Lennie Louw

Personal information
- Full name: Jan Leonardus Louw
- Born: 19 June 1959 (age 67) Barkly West, Cape Province, South Africa
- Batting: Right-handed
- Bowling: Left-arm fast-medium Slow left-arm orthodox
- Role: Bowler

International information
- National side: Namibia (1990–2003);
- ODI debut (cap 7): 10 February 2003 v Zimbabwe

Domestic team information
- 1976/77: Griqualand West
- 1981/82: Western Province B
- 1982/83: Northern Transvaal B

Career statistics
| Competition | ODI | FC | LA |
| Matches | 1 | 5 | 11 |
| Runs scored | – | 17 | 70 |
| Batting average | – | 3.40 | 17.50 |
| 100s/50s | – | 0/0 | 0/0 |
| Top score | – | 7* | 20* |
| Balls bowled | 60 | 968 | 588 |
| Wickets | 1 | 20 | 11 |
| Bowling average | 60.00 | 21.75 | 27.18 |
| 5 wickets in innings | 0 | 1 | 0 |
| 10 wickets in match | 0 | 0 | 0 |
| Best bowling | 1/60 | 7/57 | 3/8 |
| Catches/stumpings | 1/– | 2/– | 2/– |
- Source: ESPNcricinfo, 22 June 2017

= Lennie Louw =

Namibian cricketer (born 1959)

Jan Leonardus Louw (born 19 June 1959), known as Lennie Louw, is a South African-born Namibian former cricketer.

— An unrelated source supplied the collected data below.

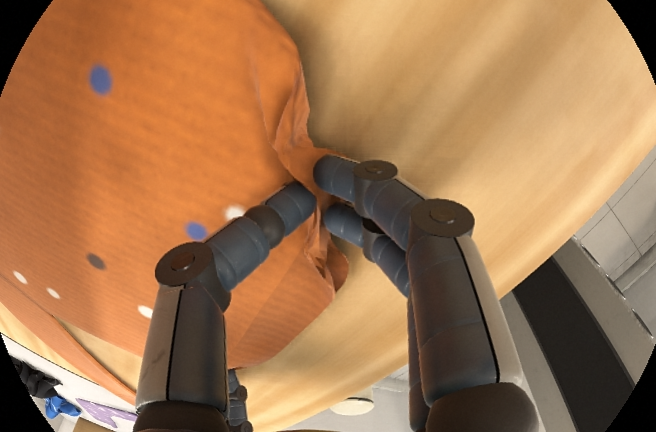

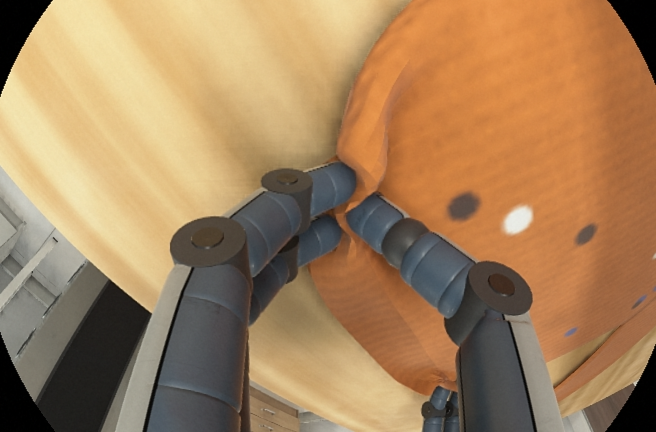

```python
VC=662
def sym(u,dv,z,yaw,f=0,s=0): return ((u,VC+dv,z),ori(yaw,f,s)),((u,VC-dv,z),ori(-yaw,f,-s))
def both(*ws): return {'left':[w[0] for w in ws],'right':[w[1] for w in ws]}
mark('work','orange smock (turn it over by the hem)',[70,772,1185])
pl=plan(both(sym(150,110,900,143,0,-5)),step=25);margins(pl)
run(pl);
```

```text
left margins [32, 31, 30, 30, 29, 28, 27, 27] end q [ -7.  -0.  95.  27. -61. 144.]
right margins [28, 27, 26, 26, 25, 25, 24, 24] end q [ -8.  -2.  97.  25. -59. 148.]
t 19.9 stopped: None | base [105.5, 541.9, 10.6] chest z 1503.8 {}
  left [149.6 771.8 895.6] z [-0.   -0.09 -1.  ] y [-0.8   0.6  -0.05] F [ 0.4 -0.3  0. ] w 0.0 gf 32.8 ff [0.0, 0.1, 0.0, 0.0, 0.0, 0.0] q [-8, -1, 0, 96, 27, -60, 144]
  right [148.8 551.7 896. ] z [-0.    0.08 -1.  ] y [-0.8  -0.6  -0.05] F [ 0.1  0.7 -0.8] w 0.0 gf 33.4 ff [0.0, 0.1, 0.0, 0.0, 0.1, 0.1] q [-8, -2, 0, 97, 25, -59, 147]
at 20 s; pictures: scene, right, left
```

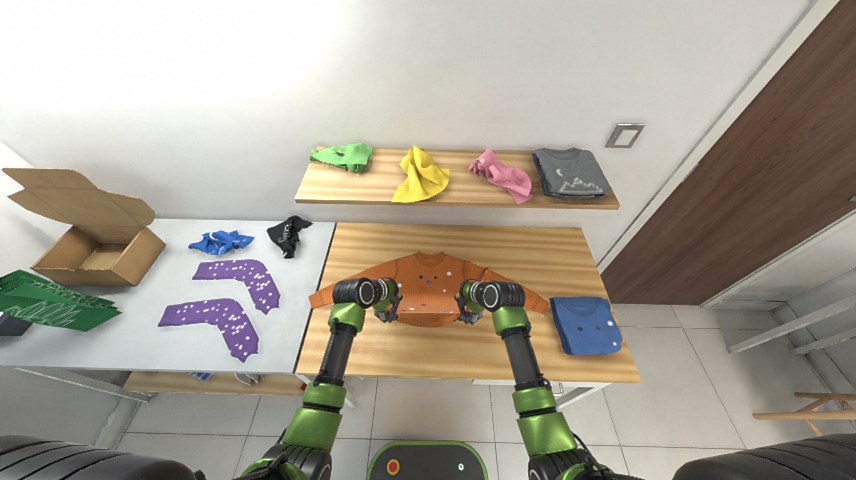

Louw made his One Day International debut for Namibia in the World Cup in 2003 at the age of 43, having spent the previous 27 years playing first-class cricket in South Africa. He also played in the ICC Trophy between 1994 and 2001. At the 2001 ICC Trophy, he also coached Namibia.

In February 2020, he was named in Namibia's squad for the Over-50s Cricket World Cup in South Africa. However, the tournament was cancelled during the third round of matches due to the coronavirus pandemic.